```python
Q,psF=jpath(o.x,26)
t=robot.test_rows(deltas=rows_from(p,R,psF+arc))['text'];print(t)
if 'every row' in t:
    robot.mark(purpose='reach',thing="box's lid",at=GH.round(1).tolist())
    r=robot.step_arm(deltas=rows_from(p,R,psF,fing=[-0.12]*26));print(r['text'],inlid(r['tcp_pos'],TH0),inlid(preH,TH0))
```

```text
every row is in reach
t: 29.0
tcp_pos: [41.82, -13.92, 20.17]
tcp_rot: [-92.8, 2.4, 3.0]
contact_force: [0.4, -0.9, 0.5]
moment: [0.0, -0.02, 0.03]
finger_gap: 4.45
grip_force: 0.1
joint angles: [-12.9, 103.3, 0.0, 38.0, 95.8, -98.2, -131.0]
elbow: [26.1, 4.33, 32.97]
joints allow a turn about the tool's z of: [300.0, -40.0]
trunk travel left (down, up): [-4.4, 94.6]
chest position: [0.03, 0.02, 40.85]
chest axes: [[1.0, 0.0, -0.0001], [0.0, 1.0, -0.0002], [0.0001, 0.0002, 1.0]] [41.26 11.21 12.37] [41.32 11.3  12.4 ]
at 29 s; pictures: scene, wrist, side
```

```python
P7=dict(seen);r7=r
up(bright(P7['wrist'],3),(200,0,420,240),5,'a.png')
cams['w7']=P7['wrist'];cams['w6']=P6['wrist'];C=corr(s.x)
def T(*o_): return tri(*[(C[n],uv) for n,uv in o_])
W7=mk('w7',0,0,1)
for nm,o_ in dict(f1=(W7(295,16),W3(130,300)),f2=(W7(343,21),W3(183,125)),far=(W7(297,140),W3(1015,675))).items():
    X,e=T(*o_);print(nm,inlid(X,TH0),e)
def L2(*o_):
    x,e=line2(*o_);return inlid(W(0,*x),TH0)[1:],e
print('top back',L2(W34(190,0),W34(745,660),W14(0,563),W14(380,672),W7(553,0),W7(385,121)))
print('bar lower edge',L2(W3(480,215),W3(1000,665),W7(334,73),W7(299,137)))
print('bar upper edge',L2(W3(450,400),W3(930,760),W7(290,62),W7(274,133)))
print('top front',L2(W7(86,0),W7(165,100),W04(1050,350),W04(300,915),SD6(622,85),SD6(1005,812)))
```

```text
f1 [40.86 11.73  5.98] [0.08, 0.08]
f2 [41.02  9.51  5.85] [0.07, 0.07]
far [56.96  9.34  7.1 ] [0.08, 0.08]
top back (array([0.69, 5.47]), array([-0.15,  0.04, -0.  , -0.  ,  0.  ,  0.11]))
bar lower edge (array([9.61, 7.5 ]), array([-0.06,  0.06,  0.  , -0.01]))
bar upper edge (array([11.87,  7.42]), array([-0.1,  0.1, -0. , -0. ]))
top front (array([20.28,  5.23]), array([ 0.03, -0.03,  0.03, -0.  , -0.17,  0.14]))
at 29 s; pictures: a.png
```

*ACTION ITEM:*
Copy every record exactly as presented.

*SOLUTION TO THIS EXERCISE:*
```python
Q,psF=jpath(o.x,26)
t=robot.test_rows(deltas=rows_from(p,R,psF+arc))['text'];print(t)
if 'every row' in t:
    robot.mark(purpose='reach',thing="box's lid",at=GH.round(1).tolist())
    r=robot.step_arm(deltas=rows_from(p,R,psF,fing=[-0.12]*26));print(r['text'],inlid(r['tcp_pos'],TH0),inlid(preH,TH0))
```

```text
every row is in reach
t: 29.0
tcp_pos: [41.82, -13.92, 20.17]
tcp_rot: [-92.8, 2.4, 3.0]
contact_force: [0.4, -0.9, 0.5]
moment: [0.0, -0.02, 0.03]
finger_gap: 4.45
grip_force: 0.1
joint angles: [-12.9, 103.3, 0.0, 38.0, 95.8, -98.2, -131.0]
elbow: [26.1, 4.33, 32.97]
joints allow a turn about the tool's z of: [300.0, -40.0]
trunk travel left (down, up): [-4.4, 94.6]
chest position: [0.03, 0.02, 40.85]
chest axes: [[1.0, 0.0, -0.0001], [0.0, 1.0, -0.0002], [0.0001, 0.0002, 1.0]] [41.26 11.21 12.37] [41.32 11.3  12.4 ]
at 29 s; pictures: scene, wrist, side
```

```python
P7=dict(seen);r7=r
up(bright(P7['wrist'],3),(200,0,420,240),5,'a.png')
cams['w7']=P7['wrist'];cams['w6']=P6['wrist'];C=corr(s.x)
def T(*o_): return tri(*[(C[n],uv) for n,uv in o_])
W7=mk('w7',0,0,1)
for nm,o_ in dict(f1=(W7(295,16),W3(130,300)),f2=(W7(343,21),W3(183,125)),far=(W7(297,140),W3(1015,675))).items():
    X,e=T(*o_);print(nm,inlid(X,TH0),e)
def L2(*o_):
    x,e=line2(*o_);return inlid(W(0,*x),TH0)[1:],e
print('top back',L2(W34(190,0),W34(745,660),W14(0,563),W14(380,672),W7(553,0),W7(385,121)))
print('bar lower edge',L2(W3(480,215),W3(1000,665),W7(334,73),W7(299,137)))
print('bar upper edge',L2(W3(450,400),W3(930,760),W7(290,62),W7(274,133)))
print('top front',L2(W7(86,0),W7(165,100),W04(1050,350),W04(300,915),SD6(622,85),SD6(1005,812)))
```

```text
f1 [40.86 11.73  5.98] [0.08, 0.08]
f2 [41.02  9.51  5.85] [0.07, 0.07]
far [56.96  9.34  7.1 ] [0.08, 0.08]
top back (array([0.69, 5.47]), array([-0.15,  0.04, -0.  , -0.  ,  0.  ,  0.11]))
bar lower edge (array([9.61, 7.5 ]), array([-0.06,  0.06,  0.  , -0.01]))
bar upper edge (array([11.87,  7.42]), array([-0.1,  0.1, -0. , -0. ]))
top front (array([20.28,  5.23]), array([ 0.03, -0.03,  0.03, -0.  , -0.17,  0.14]))
at 29 s; pictures: a.png
```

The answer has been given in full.